Let me give you an abstract of what is it about.
Inspired by the cognitive development studies on intuitive psychology, a large dataset which generates 3D animations named AGENT (Action, Goal, Efficiency, coNstraint, uTility) is structured around four scenarios 1. Goal Preferences 2. Action Efficiency 3. Unobserved Constraints 4. cost-reward trade off. The result of this suggests that to pass a designed test of core intuitive psychology at human levels, a model must aquire or have built- in representations of how agent is making decisions or planning by combining the utility computation and core knowledge of objects and physics.
Commonsense Reasoning - The ability to acceptable and logical assumption or decision in daily life of a human.
Now, talking about the AGENT dataset itself.
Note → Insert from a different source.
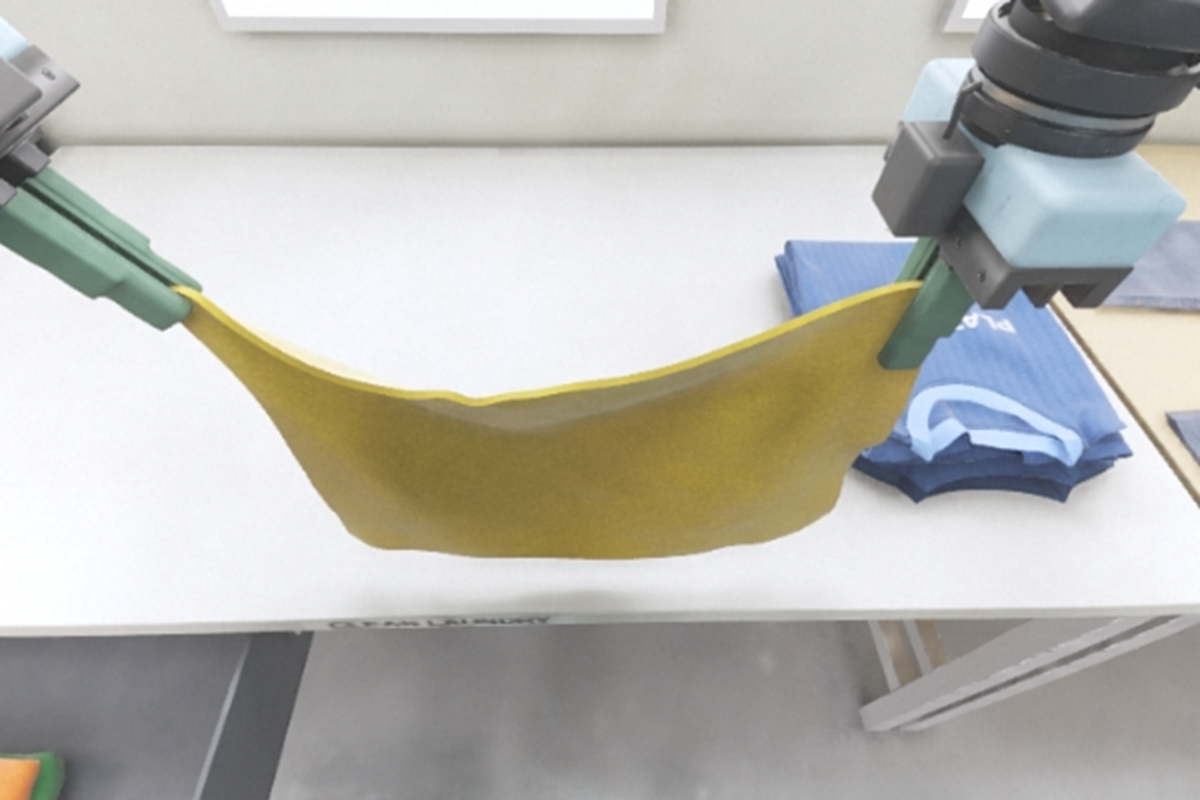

The above figure is giving you the idea of what trials in AGENT dataset consists of. It has four scenarios, every scenario has two phases: 1. Familiarization phase:- This phase is where the new agent is shown multiple videos of some typical behaviours of a particular agent i.e. familiarizing the agent to the situations. 2. Test phase:- This is the phase where the new agent has to perform task shown in the familiarizing videos but in new physical situation (A, B and D in figure) or putting some constraints that it has never seen (C in figure).
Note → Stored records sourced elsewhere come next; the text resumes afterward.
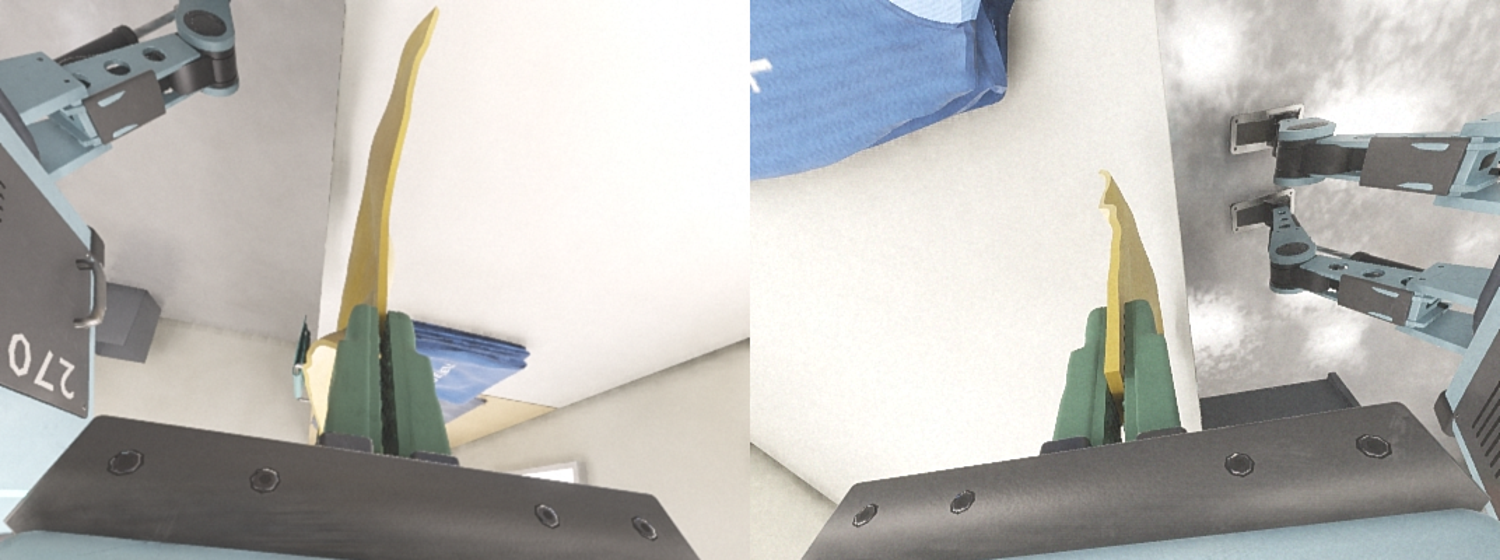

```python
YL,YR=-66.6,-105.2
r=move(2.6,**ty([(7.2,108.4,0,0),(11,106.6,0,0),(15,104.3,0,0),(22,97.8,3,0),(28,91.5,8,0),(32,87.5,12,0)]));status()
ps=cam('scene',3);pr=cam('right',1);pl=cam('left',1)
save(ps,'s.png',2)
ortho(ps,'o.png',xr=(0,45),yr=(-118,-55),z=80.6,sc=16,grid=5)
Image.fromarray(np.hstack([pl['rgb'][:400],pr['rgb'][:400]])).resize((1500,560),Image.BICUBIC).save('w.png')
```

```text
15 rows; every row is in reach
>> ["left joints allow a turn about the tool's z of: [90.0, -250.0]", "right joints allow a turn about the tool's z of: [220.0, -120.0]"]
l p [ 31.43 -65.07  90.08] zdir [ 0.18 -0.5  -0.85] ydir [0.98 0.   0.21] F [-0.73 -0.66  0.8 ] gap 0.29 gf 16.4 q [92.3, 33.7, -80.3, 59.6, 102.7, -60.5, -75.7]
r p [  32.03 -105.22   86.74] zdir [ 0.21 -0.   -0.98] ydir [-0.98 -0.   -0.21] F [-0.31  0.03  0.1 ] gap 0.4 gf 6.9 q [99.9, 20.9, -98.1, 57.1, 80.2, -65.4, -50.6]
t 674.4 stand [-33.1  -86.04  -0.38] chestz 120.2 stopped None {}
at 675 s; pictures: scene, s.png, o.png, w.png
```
The test video is divided in two expected and surprising. In expected test video, the agent behaves consistently with its action from familiarization videos (i.e. pursues the same goal, acts efficiently to its contraints and maximize the rewards) whereas in surprising test video, the agent does the opposite of the expected video the agent behaves inconsistently with its action from familiarization videos and pursues the goal inefficiently and it costs the agent. There are also more scenarios which has new setups of the physical scenes and enables harder test generalization for the new agent (infant).
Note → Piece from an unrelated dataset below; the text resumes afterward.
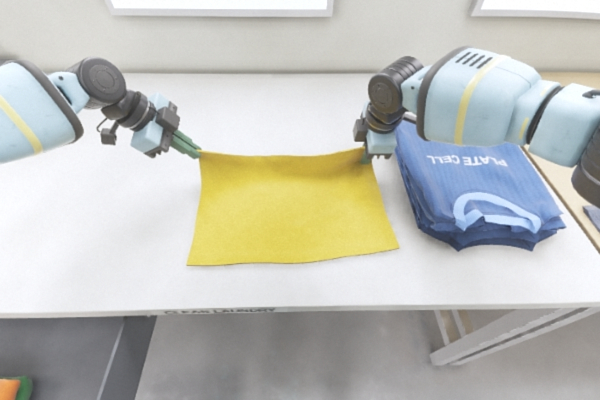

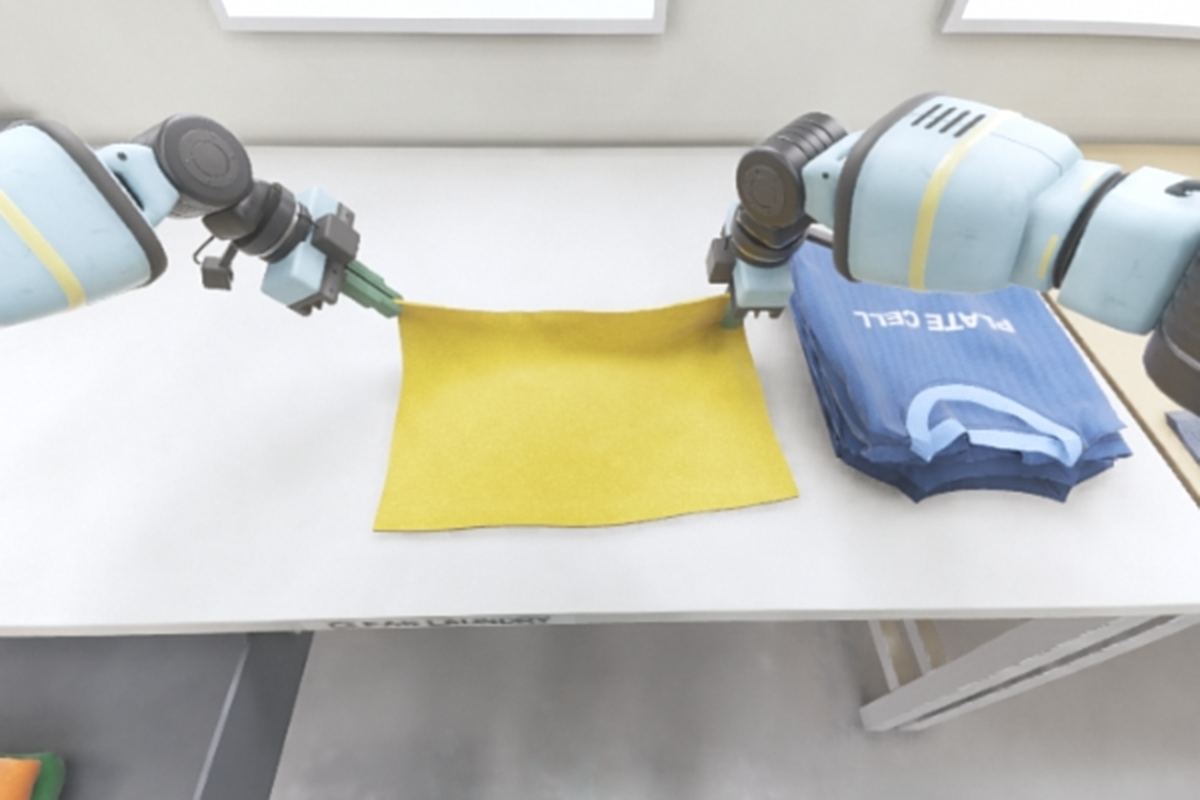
The dataset contains 8400 videos in AGENT. The videos are 5.6 sec to 25.5 sec long with 35 fps. There are 3600 videos which divided in 1960 training videos, 480 validation videos and 960 in testing that is 480 for both expected and surprising test videos. All training and test contains only expected videos.
There are two baseline methods used that are 1. Bayesian Inverse Planning and Core Knowledge and 2. Theory of Mind Neural Network.
The methods that are used by the researcher is ToMnet-G and BIPaCK model. These both are used and compared, we found that BIPaCK model had the highest performance on AGENT to human performance. There were also different tests done on these two models in which the again BIPaCK was ahead especially in strong generalization.